Date Certain: Wake Me Up When September Ends
So Obama and Clinton voted against the Iraq war supplemental, as did Pelosi.
But not Murtha:
Patience has run out and I feel a change in direction happening within the chambers of Congress. While we don't have the votes right now to change the president's policy, I believe that come September we will have the votes from both Democrats and Republicans to change policy and direction.Well. He's not the first guy to point this out, but much of the netroots has missed it.In September, General Petraeus will report back on the progress of the surge, and Congress will take up both the $460 billion base defense appropriations bill and the $141 billion Iraq supplemental.
The surge is not producing the results that were promised. And, based on my discussions with Iraqi Government officials, I don't believe they have the motivation to bring about the political and economic benchmarks agreed to.

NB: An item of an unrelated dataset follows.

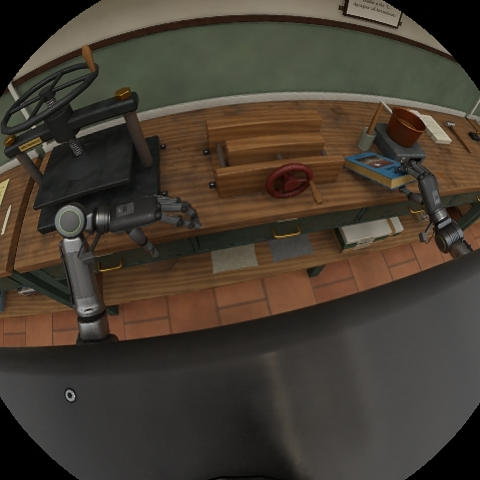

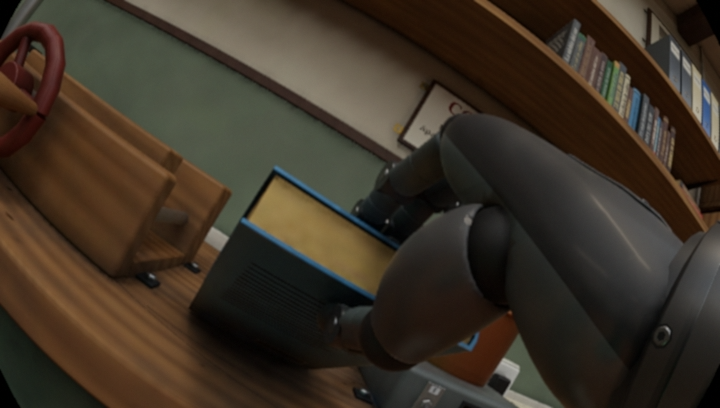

This is why September will be key.
The only question remains: are we, in fact, on the cusp of another "Tet Offensive," i.e., an exponential rise in the perceived level of violence between now and September that finally tips the Congressional scales against the president's policy?

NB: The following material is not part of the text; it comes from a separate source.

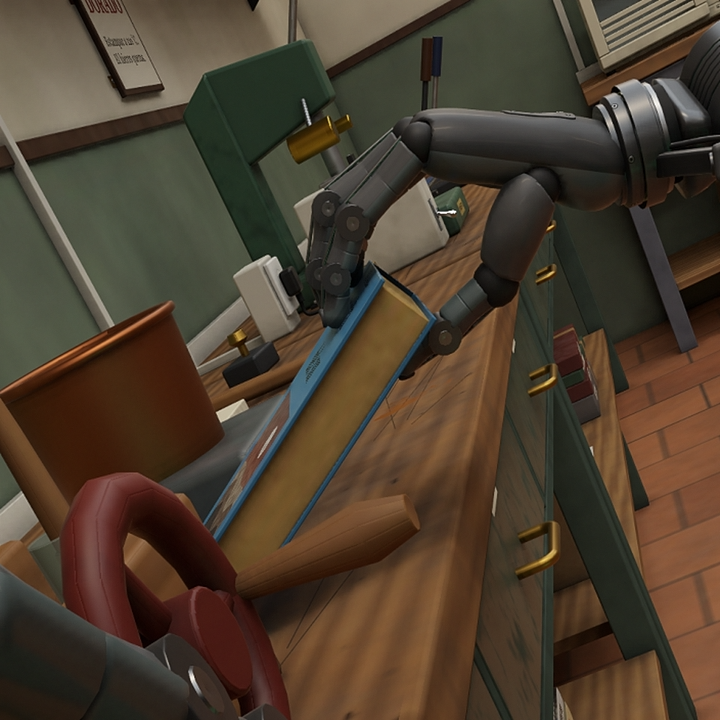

In other words, isn't September (in fact) the "date certain" that the president fears so much -- and isn't he (in fact) the one who set it?
Isn't it logical -- and ironic -- that the enemy is simply crossing the days off the calendar until then?
Comments
"Thursday night's vote did not put a resolution of the Iraq quagmire off for only a few months. It put it off until a new president is inaugurated in January of 2009."
Juan Cole
Posted by: Mark Adams | May 25, 2007 01:54 PM
Now this is where I part company with many of my liberal friends (apologies to the estimable Professor Cole). There’s no way we’re getting out of Iraq before Bush leaves office without cutting off funding and there’s no way Democrats could cut off funding for the present.
They had only a chance to make another strong statement that Democrats were united, tough and willing to call Bush’s bluff, that his options were increasingly limited, and that he was going to have openly defy the will of the people and their representatives to continue his war.
They blew it but the practical effects are mostly limited to what the political effects produce, not whether the war continues until next year and, possibly, beyond. Republicans still have the power to keep the current war policy going regardless of what Democrats do and that’s exactly what they did.
Posted by: shep | May 25, 2007 05:04 PM
Ah, apologies again to Professor Cole (I read the headings, not the full post). he gets it right, "without mass defections from Republicans..."
Smart man. Some anti-war liberals, not so much.
Posted by: shep | May 25, 2007 05:08 PM
No disrespect to Juan Cole, but he is (on this) the master of the bleedin' obvious.